Geschlechterneutrale Sprache: So genderst du richtig
Foto: Tim Mossholder / Unsplash

Auch wenn das Gendern noch größtenteils freiwillig ist, gibt es viele Wege seine Texte politisch korrekter zu formulieren: MADS zeigt euch einige davon.


Ob Binnen-I, Unterstrich oder Sternchen: Mittlerweile gibt es etliche verschiedene Möglichkeiten mithilfe von Gender-Formulierungen politisch korrekt zu schreiben und zu sprechen.
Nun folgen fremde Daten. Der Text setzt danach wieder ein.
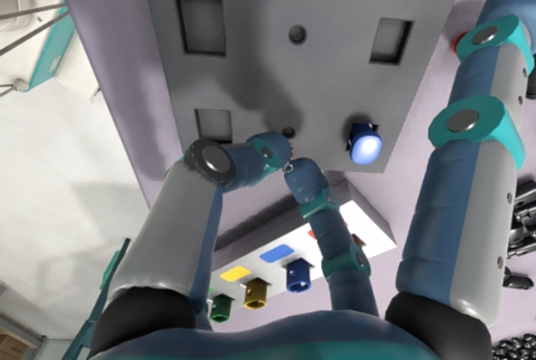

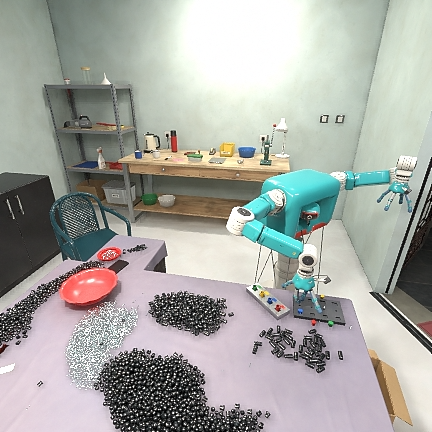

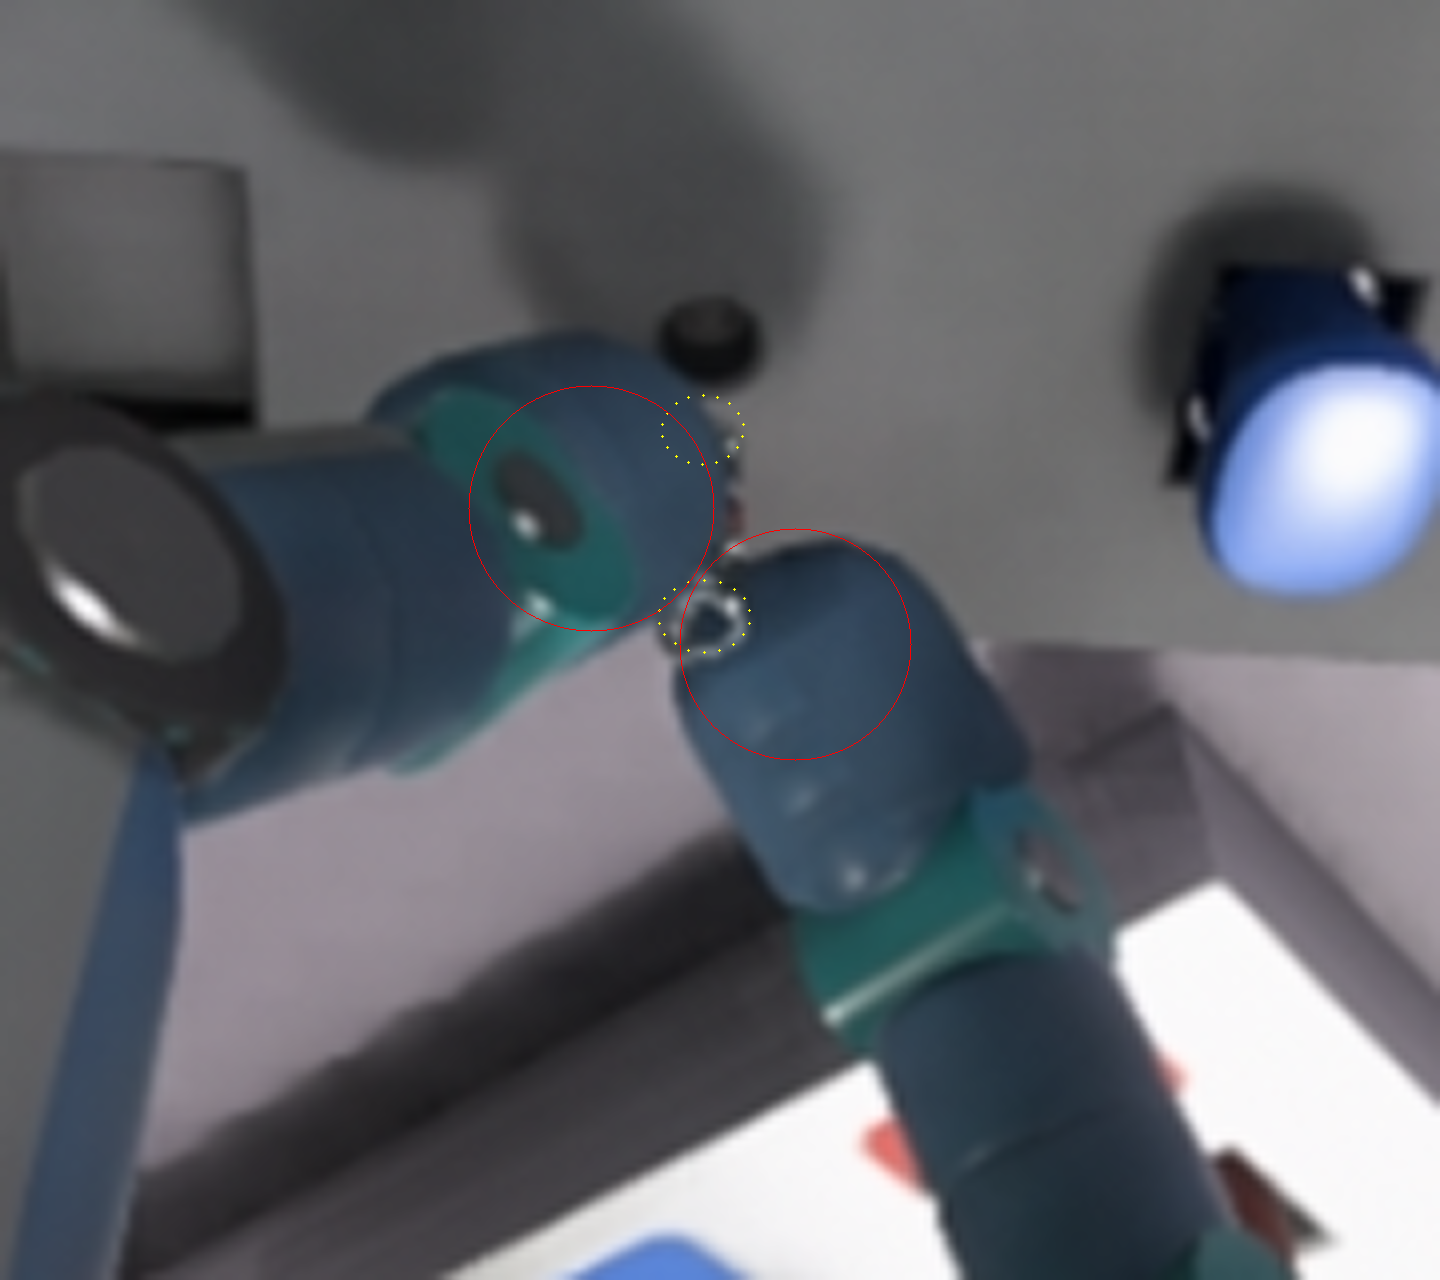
Heute gilt es als allgemein gängig Jobanzeigen neutral zu formulieren oder ein „(m/w/d)“ – also die Abkürzungen für männlich, weiblich und divers – hinter die Stellenbezeichnung zu setzen. Einige Studien belegen sogar, dass durch die geschlechtergerechte Sprache die Geschlechterassoziationen vieler Berufe aufgehoben werden und sogar die Zahlen der Bewerbungen steigen.

Nun beginnt sich der von Konservativen wüst beschimpfte „Gender-Wahn“ Schritt für Schritt auch in Alltagssprache und Schrift zu implementieren. Die Verwendung gilt nach wie vor als umstritten. Der Vorwurf: Die neuen Schreibweisen würden den Lesefluss behindern und seien überflüssig. Dennoch steht zweifellos fest, dass Sprache unser Alltagsdenken beeinflusst und Geschlechterrollen die Entfaltung der Persönlichkeit einschränken.

Hier sind einige Wege, beide Geschlechter anzusprechen:

– Klassische Paarform (Schüler und Schülerinnen)
– Einklammerung (Bäcker(innen))
– Schrägstrich (Richter/innen)
– Binnen-I (AnwältInnen)
– Neutrale Schreibweise (Studierende, Krankenpflegende)

In der gesprochenen Sprache kann die Ansprache beider Geschlechter durch eine kurze Pause zwischen den Wortteilen angedeutet werden (Gärtner – innen).

Das Gendersternchen (Verkäufer*innen) bietet außerdem eine Möglichkeit im Sinne der Queer Bewegung nicht nur die binären, männlich und weiblichen Geschlechter anzureden, sondern auch alle anderen, die nicht nur unter Beachtung von biologischen, sondern auch identitären Anhaltspunkten entstehen.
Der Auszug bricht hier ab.